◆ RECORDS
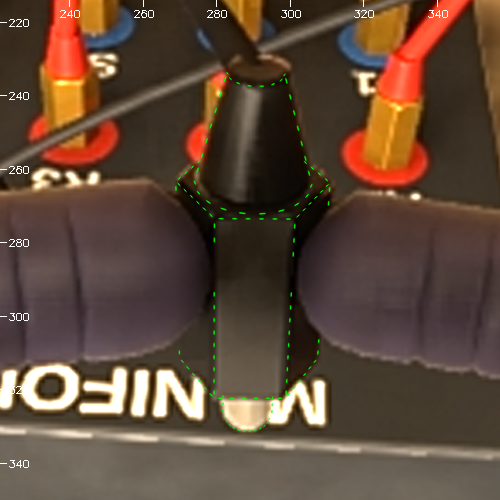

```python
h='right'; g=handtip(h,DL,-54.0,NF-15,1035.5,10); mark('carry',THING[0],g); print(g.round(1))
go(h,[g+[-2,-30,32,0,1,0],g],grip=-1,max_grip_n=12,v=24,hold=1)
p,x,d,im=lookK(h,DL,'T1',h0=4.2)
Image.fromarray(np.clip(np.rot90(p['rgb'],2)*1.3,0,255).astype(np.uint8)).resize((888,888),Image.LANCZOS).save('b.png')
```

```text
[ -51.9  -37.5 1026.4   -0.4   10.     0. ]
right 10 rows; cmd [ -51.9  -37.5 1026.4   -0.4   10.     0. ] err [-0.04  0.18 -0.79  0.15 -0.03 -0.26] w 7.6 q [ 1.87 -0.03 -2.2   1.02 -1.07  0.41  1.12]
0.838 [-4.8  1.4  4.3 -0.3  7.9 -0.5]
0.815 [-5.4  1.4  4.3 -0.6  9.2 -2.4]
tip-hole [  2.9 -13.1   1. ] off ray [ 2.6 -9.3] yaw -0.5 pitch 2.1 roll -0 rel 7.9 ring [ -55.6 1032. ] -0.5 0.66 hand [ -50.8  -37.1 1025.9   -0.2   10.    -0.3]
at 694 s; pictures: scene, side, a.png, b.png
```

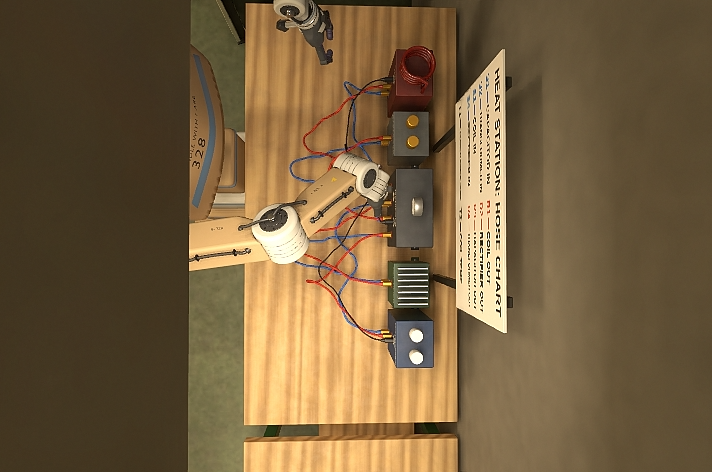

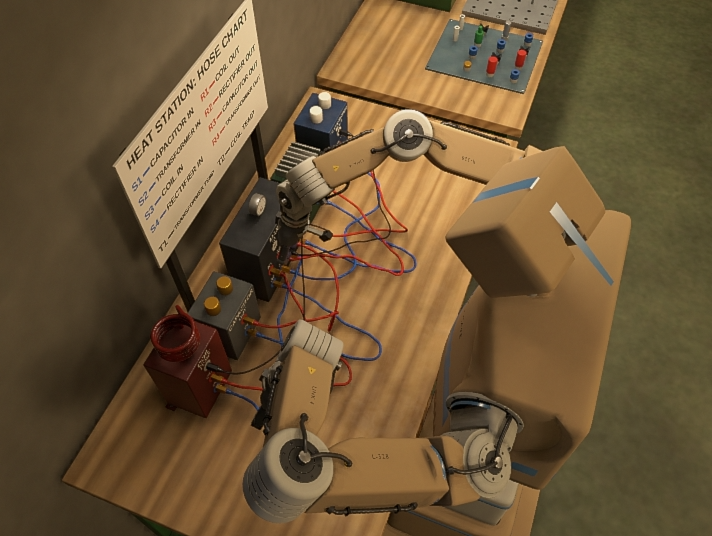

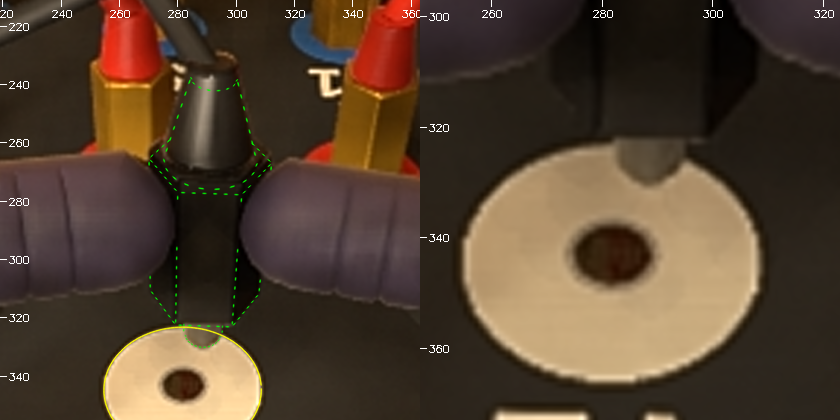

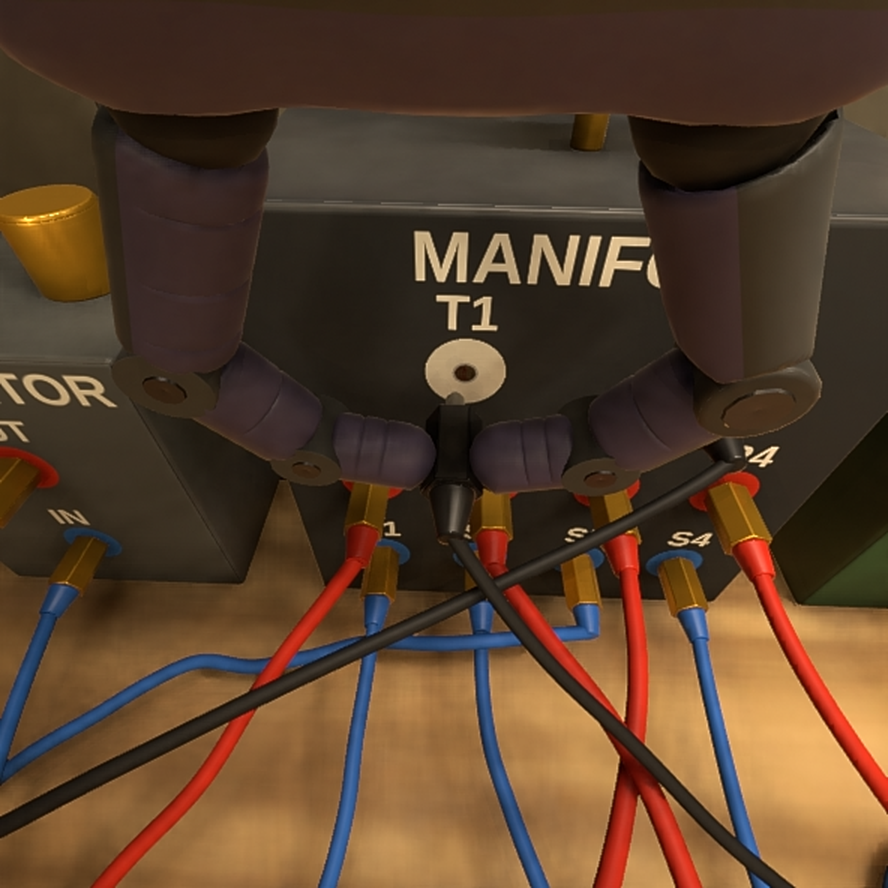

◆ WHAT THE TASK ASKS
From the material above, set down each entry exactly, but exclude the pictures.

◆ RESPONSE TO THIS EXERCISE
```python
h='right'; g=handtip(h,DL,-54.0,NF-15,1035.5,10); mark('carry',THING[0],g); print(g.round(1))
go(h,[g+[-2,-30,32,0,1,0],g],grip=-1,max_grip_n=12,v=24,hold=1)
p,x,d,im=lookK(h,DL,'T1',h0=4.2)
Image.fromarray(np.clip(np.rot90(p['rgb'],2)*1.3,0,255).astype(np.uint8)).resize((888,888),Image.LANCZOS).save('b.png')
```

```text
[ -51.9  -37.5 1026.4   -0.4   10.     0. ]
right 10 rows; cmd [ -51.9  -37.5 1026.4   -0.4   10.     0. ] err [-0.04  0.18 -0.79  0.15 -0.03 -0.26] w 7.6 q [ 1.87 -0.03 -2.2   1.02 -1.07  0.41  1.12]
0.838 [-4.8  1.4  4.3 -0.3  7.9 -0.5]
0.815 [-5.4  1.4  4.3 -0.6  9.2 -2.4]
tip-hole [  2.9 -13.1   1. ] off ray [ 2.6 -9.3] yaw -0.5 pitch 2.1 roll -0 rel 7.9 ring [ -55.6 1032. ] -0.5 0.66 hand [ -50.8  -37.1 1025.9   -0.2   10.    -0.3]
at 694 s; pictures: scene, side, a.png, b.png
```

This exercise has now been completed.